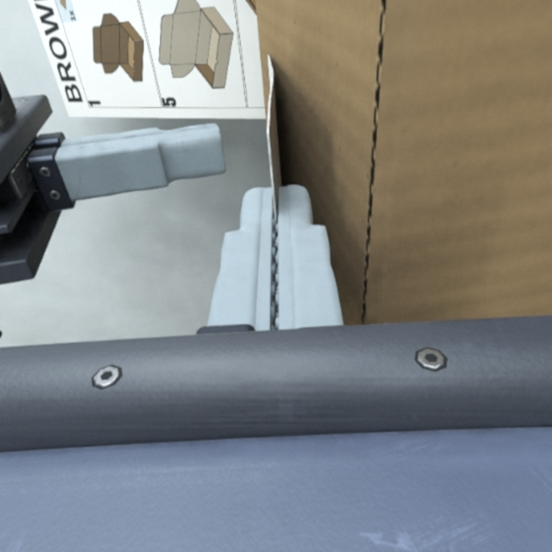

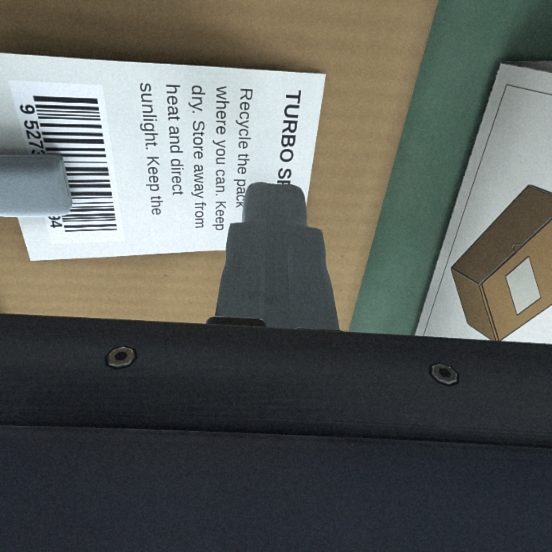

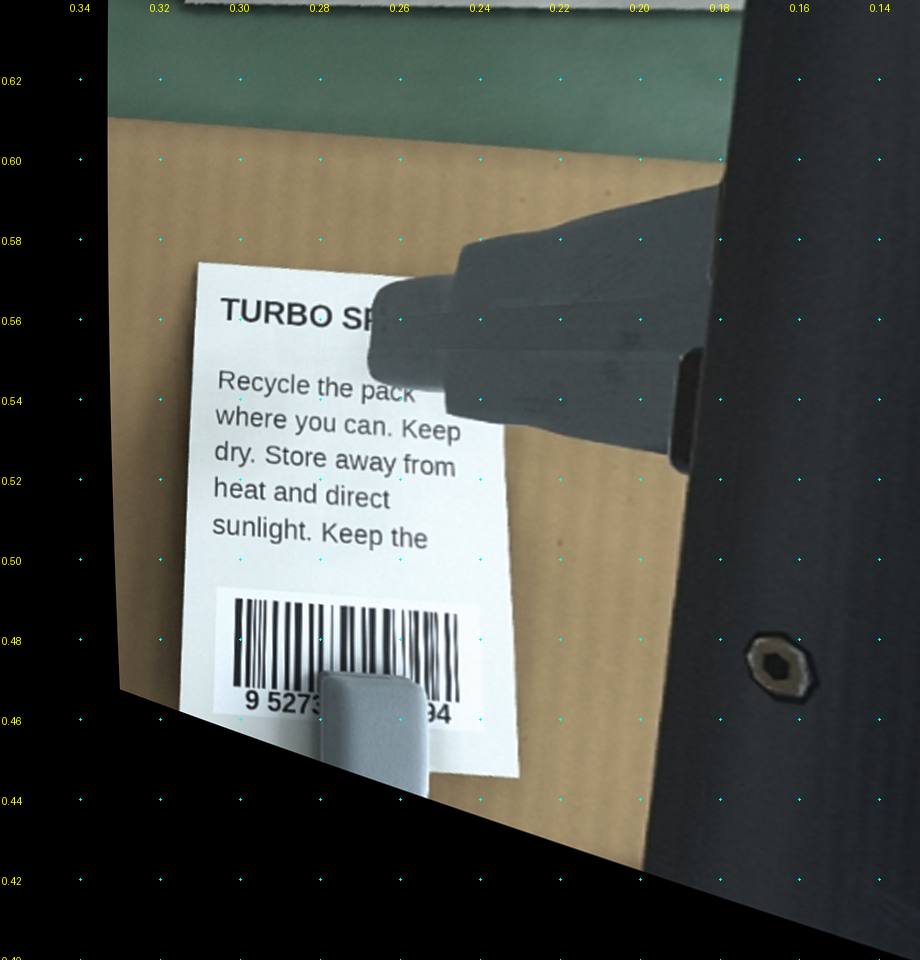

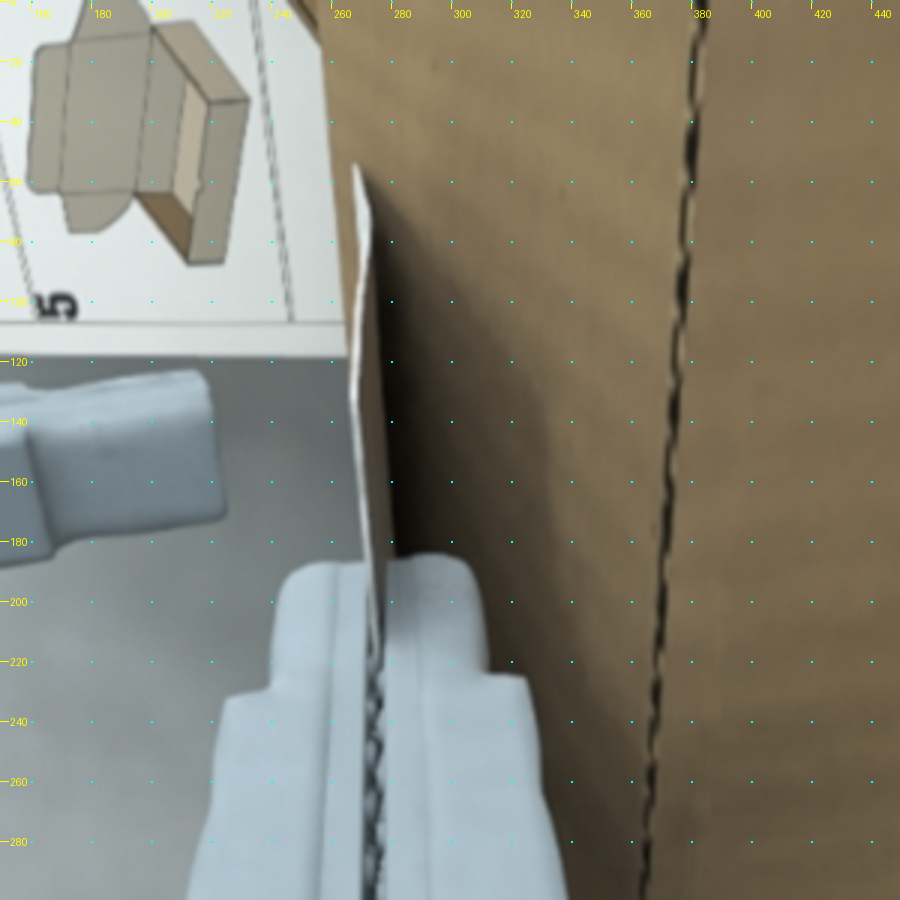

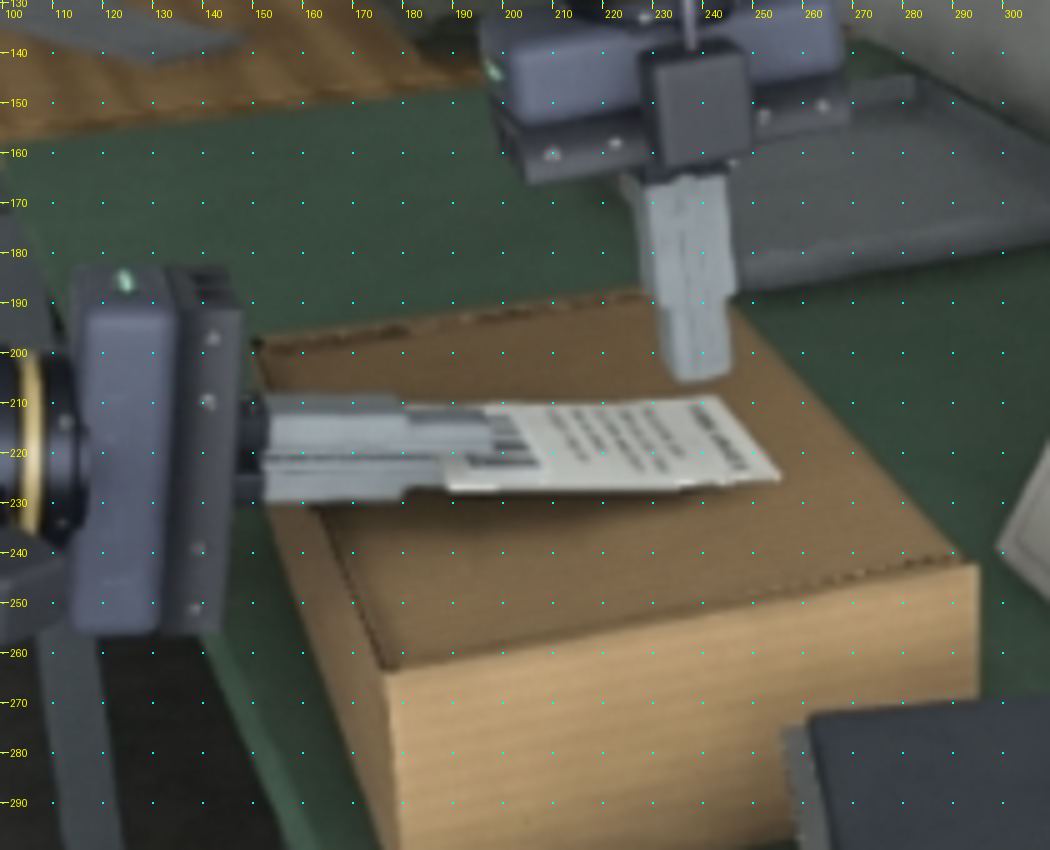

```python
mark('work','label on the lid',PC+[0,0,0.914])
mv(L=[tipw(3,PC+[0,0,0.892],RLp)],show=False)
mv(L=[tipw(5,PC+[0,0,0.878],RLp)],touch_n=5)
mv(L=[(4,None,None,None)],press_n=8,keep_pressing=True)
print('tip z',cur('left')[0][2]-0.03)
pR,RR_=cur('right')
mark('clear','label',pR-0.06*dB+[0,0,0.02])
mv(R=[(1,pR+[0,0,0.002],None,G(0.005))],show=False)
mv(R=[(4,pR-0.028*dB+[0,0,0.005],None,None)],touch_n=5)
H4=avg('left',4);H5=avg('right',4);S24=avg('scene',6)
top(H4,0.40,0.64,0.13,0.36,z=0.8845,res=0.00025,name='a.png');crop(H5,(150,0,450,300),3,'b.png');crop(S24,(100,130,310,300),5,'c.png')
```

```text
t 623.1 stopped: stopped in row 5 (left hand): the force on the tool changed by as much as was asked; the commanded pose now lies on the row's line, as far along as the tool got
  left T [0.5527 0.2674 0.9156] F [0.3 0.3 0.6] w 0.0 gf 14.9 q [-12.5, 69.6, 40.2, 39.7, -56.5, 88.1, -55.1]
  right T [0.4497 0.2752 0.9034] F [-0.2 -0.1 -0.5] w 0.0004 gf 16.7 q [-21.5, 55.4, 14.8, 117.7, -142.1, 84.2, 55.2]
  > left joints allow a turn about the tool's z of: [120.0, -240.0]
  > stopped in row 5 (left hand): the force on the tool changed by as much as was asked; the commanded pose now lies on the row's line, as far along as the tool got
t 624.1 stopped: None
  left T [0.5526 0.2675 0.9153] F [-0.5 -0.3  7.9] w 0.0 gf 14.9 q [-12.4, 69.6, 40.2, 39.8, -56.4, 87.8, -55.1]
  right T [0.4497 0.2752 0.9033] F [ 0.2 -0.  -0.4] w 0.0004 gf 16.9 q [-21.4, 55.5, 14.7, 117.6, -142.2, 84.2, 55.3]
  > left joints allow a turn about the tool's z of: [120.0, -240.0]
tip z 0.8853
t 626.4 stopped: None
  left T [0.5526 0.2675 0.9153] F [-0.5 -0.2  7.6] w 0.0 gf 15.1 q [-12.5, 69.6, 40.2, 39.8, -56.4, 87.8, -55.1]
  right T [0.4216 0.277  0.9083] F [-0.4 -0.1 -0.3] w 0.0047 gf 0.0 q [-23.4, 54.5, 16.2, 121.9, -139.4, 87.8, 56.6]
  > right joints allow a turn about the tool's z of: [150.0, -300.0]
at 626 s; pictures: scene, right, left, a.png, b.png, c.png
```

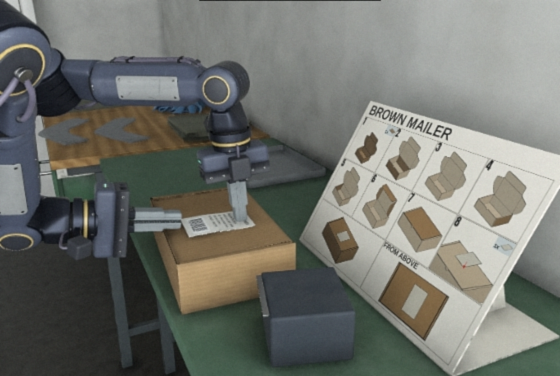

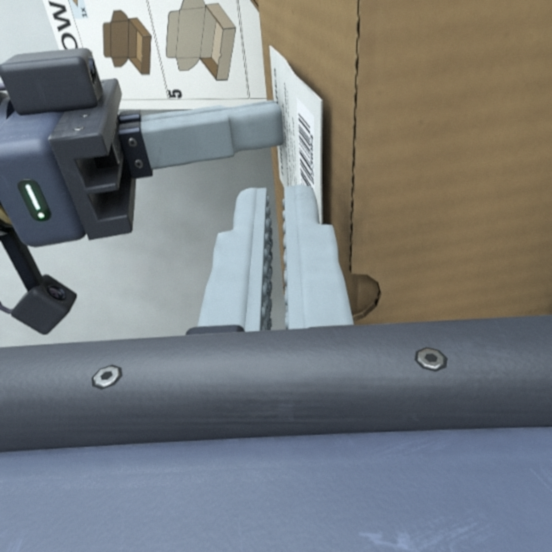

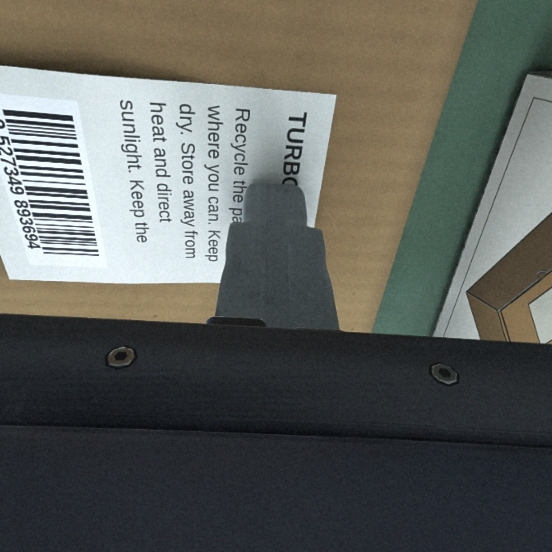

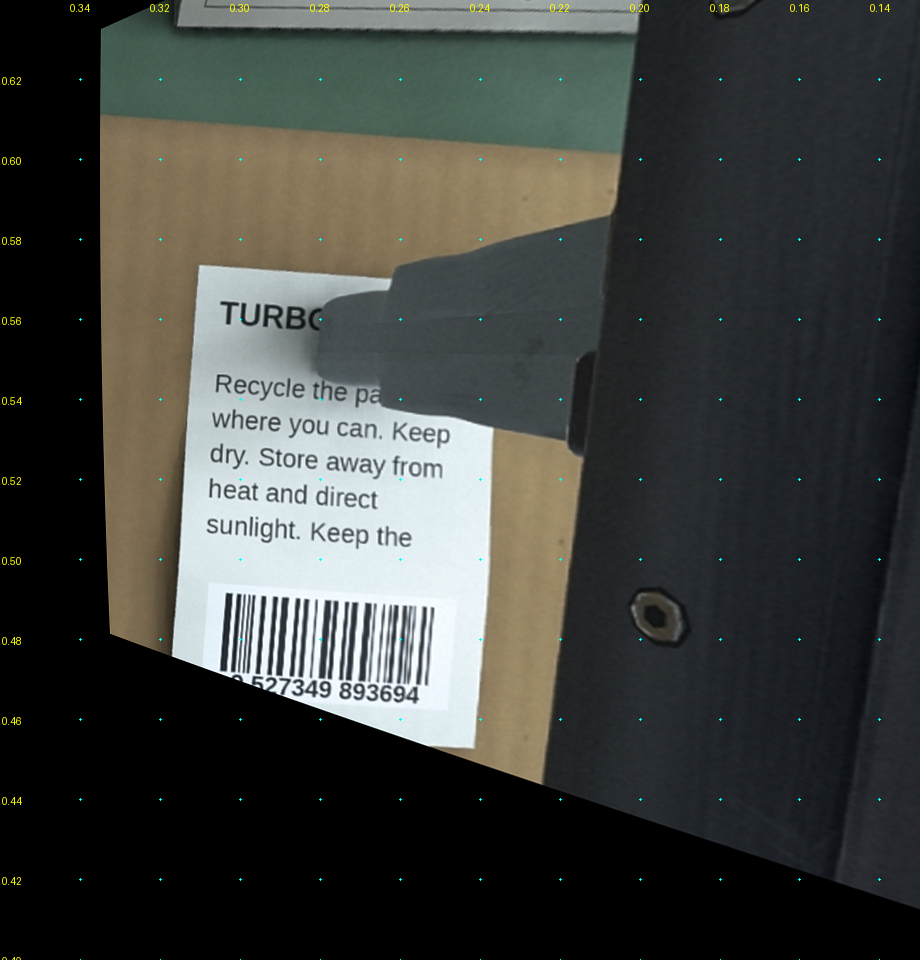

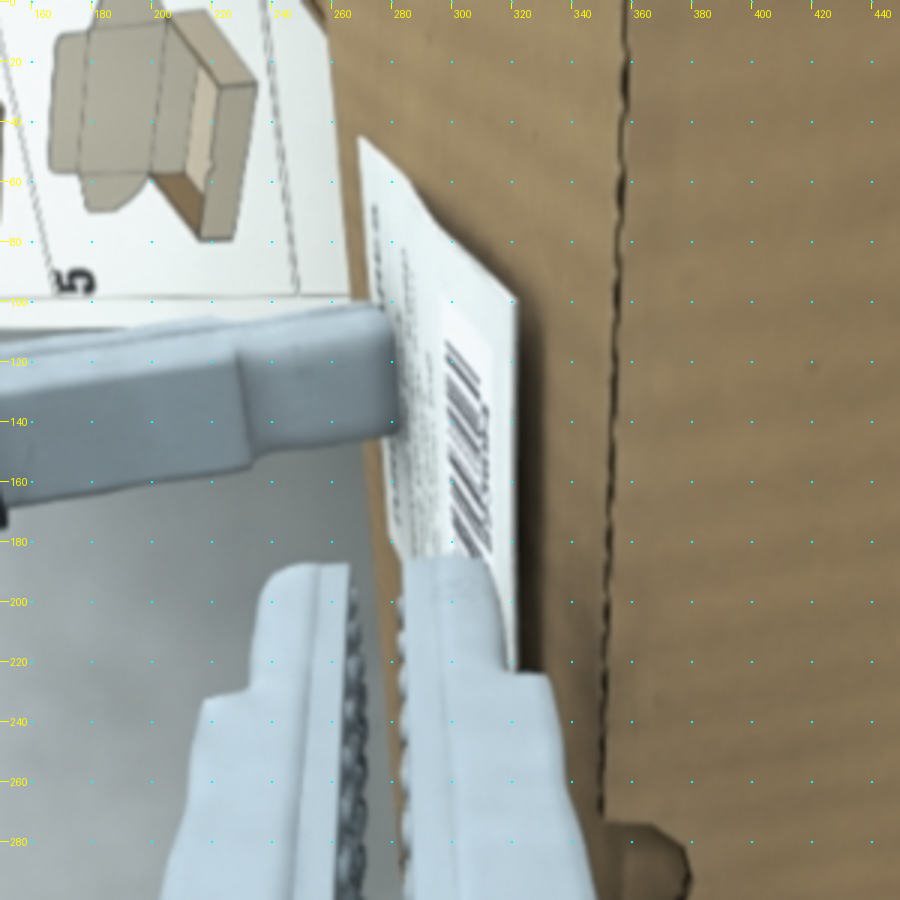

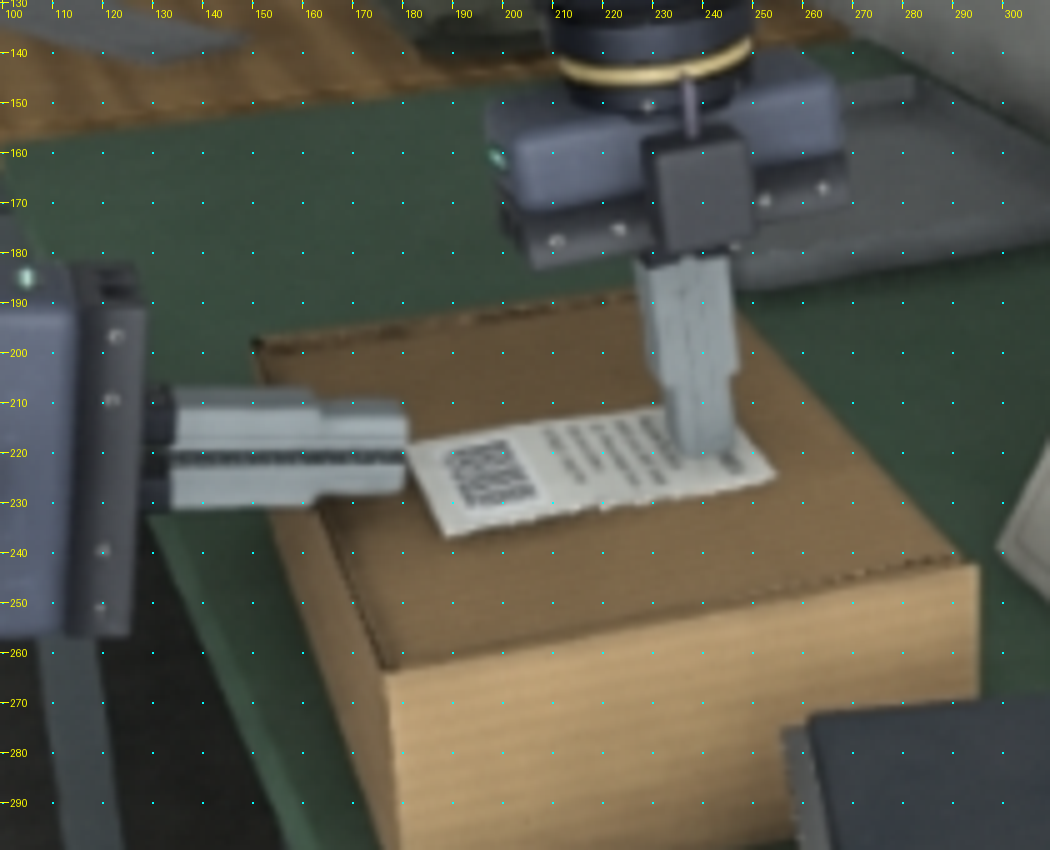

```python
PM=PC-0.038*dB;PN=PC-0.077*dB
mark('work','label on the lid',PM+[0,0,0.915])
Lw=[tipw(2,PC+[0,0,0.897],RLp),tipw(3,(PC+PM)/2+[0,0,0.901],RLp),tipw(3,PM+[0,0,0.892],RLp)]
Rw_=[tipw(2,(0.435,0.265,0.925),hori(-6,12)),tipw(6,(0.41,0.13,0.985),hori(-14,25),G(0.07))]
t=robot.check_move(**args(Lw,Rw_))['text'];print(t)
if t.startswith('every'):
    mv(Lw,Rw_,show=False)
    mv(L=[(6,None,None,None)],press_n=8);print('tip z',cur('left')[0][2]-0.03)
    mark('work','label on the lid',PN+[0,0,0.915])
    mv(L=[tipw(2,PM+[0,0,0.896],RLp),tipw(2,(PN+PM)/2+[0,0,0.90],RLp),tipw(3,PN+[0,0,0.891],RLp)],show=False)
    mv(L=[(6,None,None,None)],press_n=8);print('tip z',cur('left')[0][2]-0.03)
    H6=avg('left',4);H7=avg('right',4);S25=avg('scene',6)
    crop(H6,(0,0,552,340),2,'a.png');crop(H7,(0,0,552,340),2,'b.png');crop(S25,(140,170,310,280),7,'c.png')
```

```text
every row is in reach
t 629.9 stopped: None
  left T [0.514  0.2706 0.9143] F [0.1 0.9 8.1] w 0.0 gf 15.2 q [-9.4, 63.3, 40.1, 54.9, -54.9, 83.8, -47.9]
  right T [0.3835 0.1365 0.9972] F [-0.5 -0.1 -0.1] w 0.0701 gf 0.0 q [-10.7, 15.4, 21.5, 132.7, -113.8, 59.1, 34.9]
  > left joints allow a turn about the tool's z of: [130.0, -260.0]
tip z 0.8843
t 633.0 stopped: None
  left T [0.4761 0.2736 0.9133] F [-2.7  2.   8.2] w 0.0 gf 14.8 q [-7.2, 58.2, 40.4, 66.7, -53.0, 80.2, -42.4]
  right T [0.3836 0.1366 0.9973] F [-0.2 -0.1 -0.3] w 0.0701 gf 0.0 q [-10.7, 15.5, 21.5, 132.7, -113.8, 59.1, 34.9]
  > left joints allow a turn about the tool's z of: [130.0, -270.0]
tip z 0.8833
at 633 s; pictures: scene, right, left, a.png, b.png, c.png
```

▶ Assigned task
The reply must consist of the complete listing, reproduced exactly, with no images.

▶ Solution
```python
mark('work','label on the lid',PC+[0,0,0.914])
mv(L=[tipw(3,PC+[0,0,0.892],RLp)],show=False)
mv(L=[tipw(5,PC+[0,0,0.878],RLp)],touch_n=5)
mv(L=[(4,None,None,None)],press_n=8,keep_pressing=True)
print('tip z',cur('left')[0][2]-0.03)
pR,RR_=cur('right')
mark('clear','label',pR-0.06*dB+[0,0,0.02])
mv(R=[(1,pR+[0,0,0.002],None,G(0.005))],show=False)
mv(R=[(4,pR-0.028*dB+[0,0,0.005],None,None)],touch_n=5)
H4=avg('left',4);H5=avg('right',4);S24=avg('scene',6)
top(H4,0.40,0.64,0.13,0.36,z=0.8845,res=0.00025,name='a.png');crop(H5,(150,0,450,300),3,'b.png');crop(S24,(100,130,310,300),5,'c.png')
```

```text
t 623.1 stopped: stopped in row 5 (left hand): the force on the tool changed by as much as was asked; the commanded pose now lies on the row's line, as far along as the tool got
  left T [0.5527 0.2674 0.9156] F [0.3 0.3 0.6] w 0.0 gf 14.9 q [-12.5, 69.6, 40.2, 39.7, -56.5, 88.1, -55.1]
  right T [0.4497 0.2752 0.9034] F [-0.2 -0.1 -0.5] w 0.0004 gf 16.7 q [-21.5, 55.4, 14.8, 117.7, -142.1, 84.2, 55.2]
  > left joints allow a turn about the tool's z of: [120.0, -240.0]
  > stopped in row 5 (left hand): the force on the tool changed by as much as was asked; the commanded pose now lies on the row's line, as far along as the tool got
t 624.1 stopped: None
  left T [0.5526 0.2675 0.9153] F [-0.5 -0.3  7.9] w 0.0 gf 14.9 q [-12.4, 69.6, 40.2, 39.8, -56.4, 87.8, -55.1]
  right T [0.4497 0.2752 0.9033] F [ 0.2 -0.  -0.4] w 0.0004 gf 16.9 q [-21.4, 55.5, 14.7, 117.6, -142.2, 84.2, 55.3]
  > left joints allow a turn about the tool's z of: [120.0, -240.0]
tip z 0.8853
t 626.4 stopped: None
  left T [0.5526 0.2675 0.9153] F [-0.5 -0.2  7.6] w 0.0 gf 15.1 q [-12.5, 69.6, 40.2, 39.8, -56.4, 87.8, -55.1]
  right T [0.4216 0.277  0.9083] F [-0.4 -0.1 -0.3] w 0.0047 gf 0.0 q [-23.4, 54.5, 16.2, 121.9, -139.4, 87.8, 56.6]
  > right joints allow a turn about the tool's z of: [150.0, -300.0]
at 626 s; pictures: scene, right, left, a.png, b.png, c.png
```







```python
PM=PC-0.038*dB;PN=PC-0.077*dB
mark('work','label on the lid',PM+[0,0,0.915])
Lw=[tipw(2,PC+[0,0,0.897],RLp),tipw(3,(PC+PM)/2+[0,0,0.901],RLp),tipw(3,PM+[0,0,0.892],RLp)]
Rw_=[tipw(2,(0.435,0.265,0.925),hori(-6,12)),tipw(6,(0.41,0.13,0.985),hori(-14,25),G(0.07))]
t=robot.check_move(**args(Lw,Rw_))['text'];print(t)
if t.startswith('every'):
    mv(Lw,Rw_,show=False)
    mv(L=[(6,None,None,None)],press_n=8);print('tip z',cur('left')[0][2]-0.03)
    mark('work','label on the lid',PN+[0,0,0.915])
    mv(L=[tipw(2,PM+[0,0,0.896],RLp),tipw(2,(PN+PM)/2+[0,0,0.90],RLp),tipw(3,PN+[0,0,0.891],RLp)],show=False)
    mv(L=[(6,None,None,None)],press_n=8);print('tip z',cur('left')[0][2]-0.03)
    H6=avg('left',4);H7=avg('right',4);S25=avg('scene',6)
    crop(H6,(0,0,552,340),2,'a.png');crop(H7,(0,0,552,340),2,'b.png');crop(S25,(140,170,310,280),7,'c.png')
```

```text
every row is in reach
t 629.9 stopped: None
  left T [0.514  0.2706 0.9143] F [0.1 0.9 8.1] w 0.0 gf 15.2 q [-9.4, 63.3, 40.1, 54.9, -54.9, 83.8, -47.9]
  right T [0.3835 0.1365 0.9972] F [-0.5 -0.1 -0.1] w 0.0701 gf 0.0 q [-10.7, 15.4, 21.5, 132.7, -113.8, 59.1, 34.9]
  > left joints allow a turn about the tool's z of: [130.0, -260.0]
tip z 0.8843
t 633.0 stopped: None
  left T [0.4761 0.2736 0.9133] F [-2.7  2.   8.2] w 0.0 gf 14.8 q [-7.2, 58.2, 40.4, 66.7, -53.0, 80.2, -42.4]
  right T [0.3836 0.1366 0.9973] F [-0.2 -0.1 -0.3] w 0.0701 gf 0.0 q [-10.7, 15.5, 21.5, 132.7, -113.8, 59.1, 34.9]
  > left joints allow a turn about the tool's z of: [130.0, -270.0]
tip z 0.8833
at 633 s; pictures: scene, right, left, a.png, b.png, c.png
```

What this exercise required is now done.